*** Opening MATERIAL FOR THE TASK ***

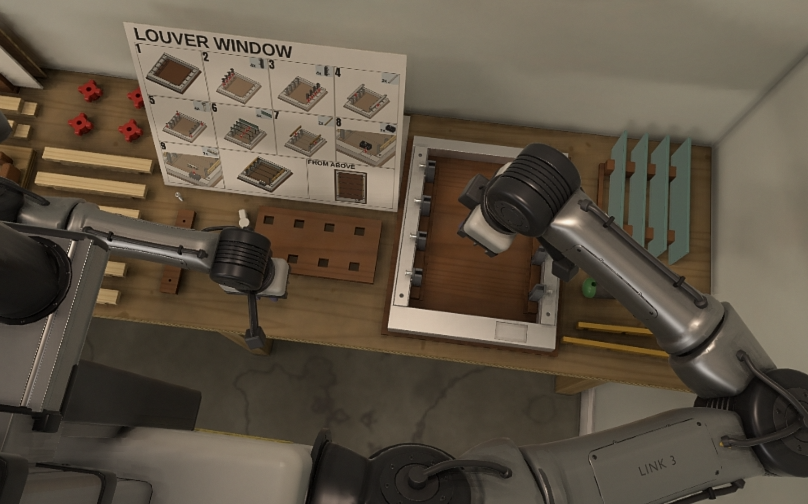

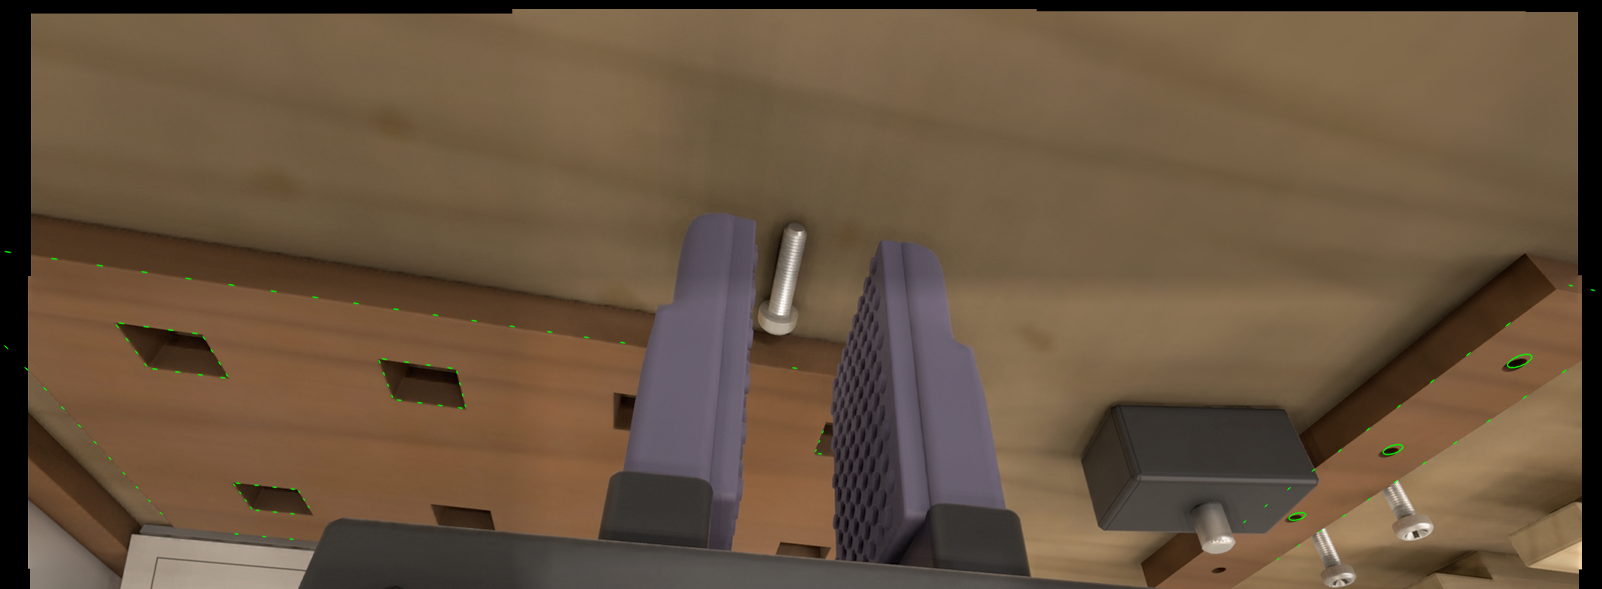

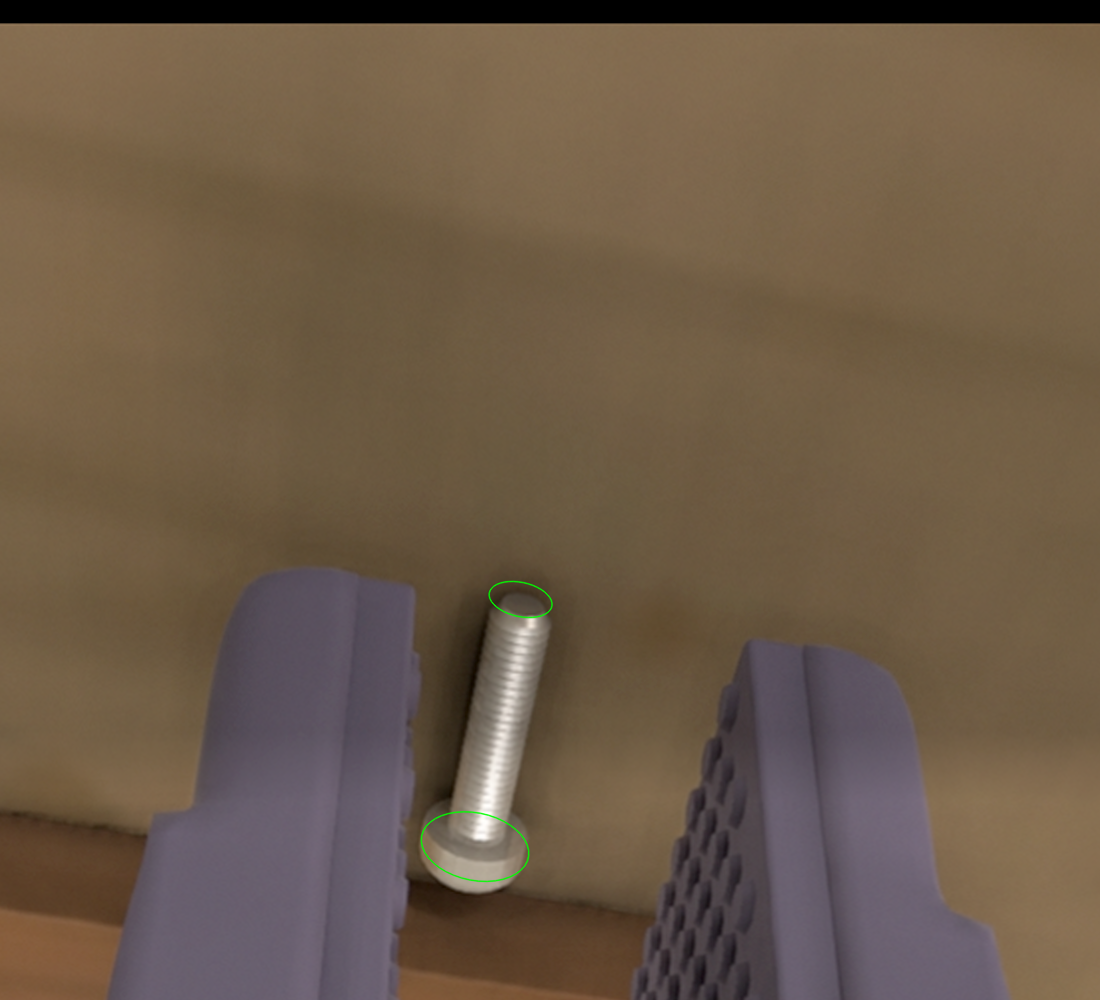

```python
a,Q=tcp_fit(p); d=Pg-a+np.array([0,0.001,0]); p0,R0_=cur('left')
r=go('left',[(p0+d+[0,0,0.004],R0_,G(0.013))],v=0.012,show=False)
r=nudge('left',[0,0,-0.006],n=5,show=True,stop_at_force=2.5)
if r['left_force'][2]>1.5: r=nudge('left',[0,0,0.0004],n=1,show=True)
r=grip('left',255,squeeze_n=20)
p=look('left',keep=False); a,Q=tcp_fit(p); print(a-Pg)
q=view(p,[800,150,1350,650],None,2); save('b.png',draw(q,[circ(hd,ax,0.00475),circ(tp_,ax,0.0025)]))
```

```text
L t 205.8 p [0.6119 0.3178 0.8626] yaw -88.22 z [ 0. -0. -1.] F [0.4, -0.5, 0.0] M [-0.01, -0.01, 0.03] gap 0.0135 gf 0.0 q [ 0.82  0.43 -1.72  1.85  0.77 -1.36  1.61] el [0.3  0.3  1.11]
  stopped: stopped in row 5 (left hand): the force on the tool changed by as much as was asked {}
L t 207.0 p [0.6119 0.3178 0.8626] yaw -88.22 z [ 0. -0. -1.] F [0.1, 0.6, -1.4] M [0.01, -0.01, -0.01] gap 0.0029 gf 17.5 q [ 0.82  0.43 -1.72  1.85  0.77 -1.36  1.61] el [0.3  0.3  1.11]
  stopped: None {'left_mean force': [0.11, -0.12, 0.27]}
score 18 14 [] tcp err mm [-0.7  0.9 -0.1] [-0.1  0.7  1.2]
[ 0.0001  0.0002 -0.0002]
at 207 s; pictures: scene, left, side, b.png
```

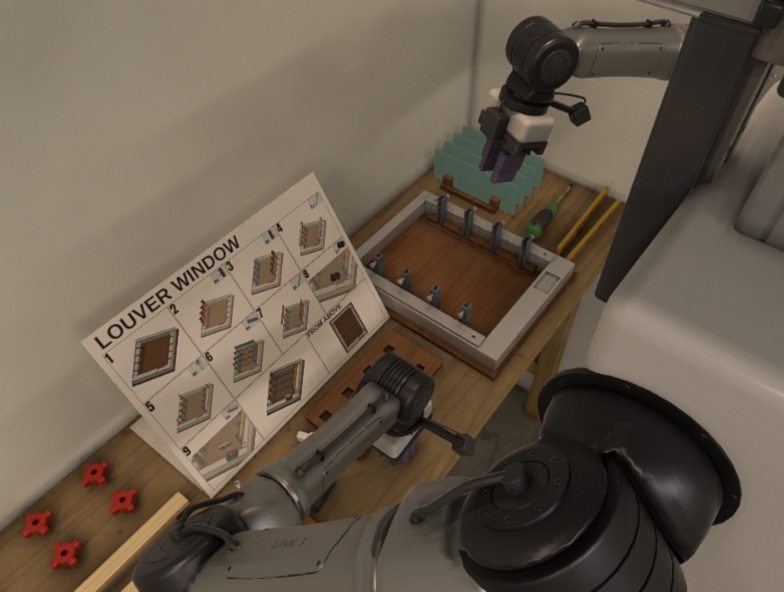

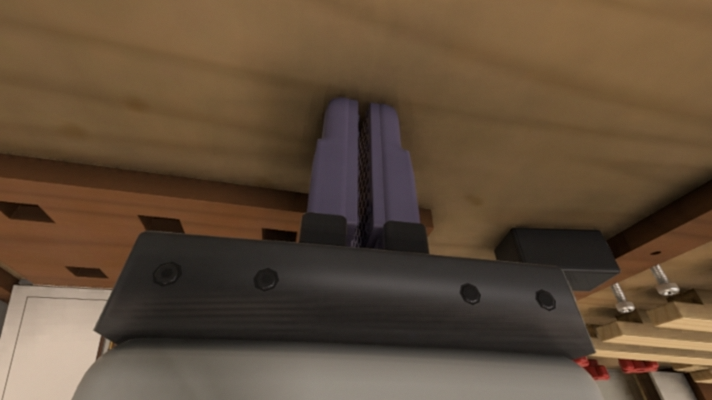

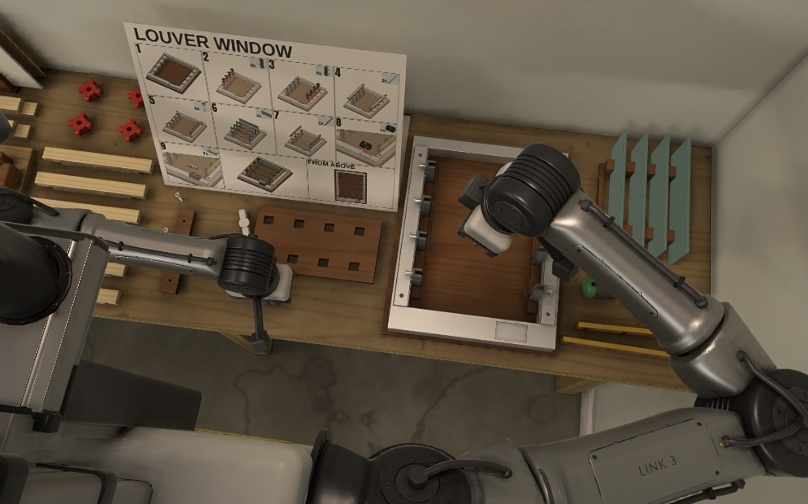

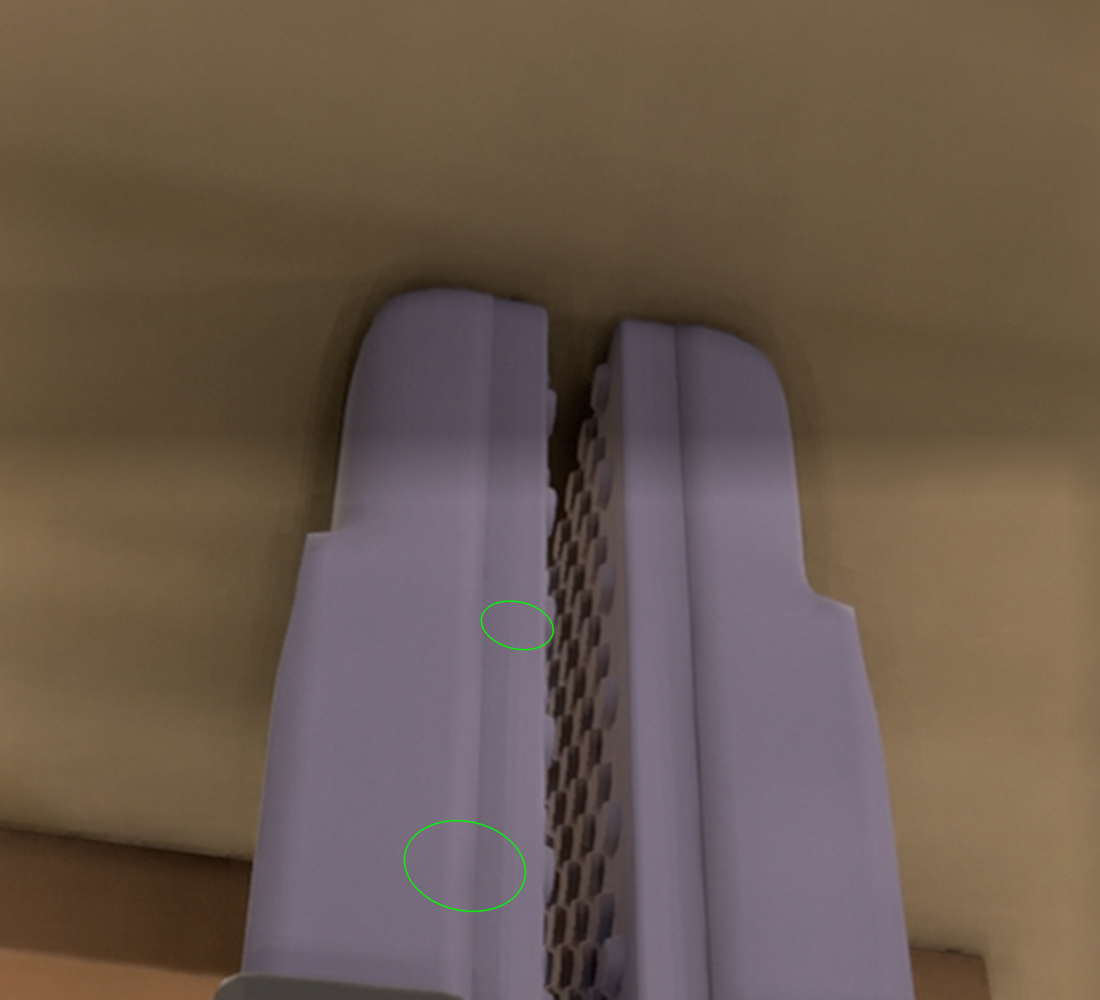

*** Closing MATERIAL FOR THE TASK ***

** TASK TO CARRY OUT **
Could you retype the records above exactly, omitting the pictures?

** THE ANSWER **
```python
a,Q=tcp_fit(p); d=Pg-a+np.array([0,0.001,0]); p0,R0_=cur('left')
r=go('left',[(p0+d+[0,0,0.004],R0_,G(0.013))],v=0.012,show=False)
r=nudge('left',[0,0,-0.006],n=5,show=True,stop_at_force=2.5)
if r['left_force'][2]>1.5: r=nudge('left',[0,0,0.0004],n=1,show=True)
r=grip('left',255,squeeze_n=20)
p=look('left',keep=False); a,Q=tcp_fit(p); print(a-Pg)
q=view(p,[800,150,1350,650],None,2); save('b.png',draw(q,[circ(hd,ax,0.00475),circ(tp_,ax,0.0025)]))
```

```text
L t 205.8 p [0.6119 0.3178 0.8626] yaw -88.22 z [ 0. -0. -1.] F [0.4, -0.5, 0.0] M [-0.01, -0.01, 0.03] gap 0.0135 gf 0.0 q [ 0.82  0.43 -1.72  1.85  0.77 -1.36  1.61] el [0.3  0.3  1.11]
  stopped: stopped in row 5 (left hand): the force on the tool changed by as much as was asked {}
L t 207.0 p [0.6119 0.3178 0.8626] yaw -88.22 z [ 0. -0. -1.] F [0.1, 0.6, -1.4] M [0.01, -0.01, -0.01] gap 0.0029 gf 17.5 q [ 0.82  0.43 -1.72  1.85  0.77 -1.36  1.61] el [0.3  0.3  1.11]
  stopped: None {'left_mean force': [0.11, -0.12, 0.27]}
score 18 14 [] tcp err mm [-0.7  0.9 -0.1] [-0.1  0.7  1.2]
[ 0.0001  0.0002 -0.0002]
at 207 s; pictures: scene, left, side, b.png
```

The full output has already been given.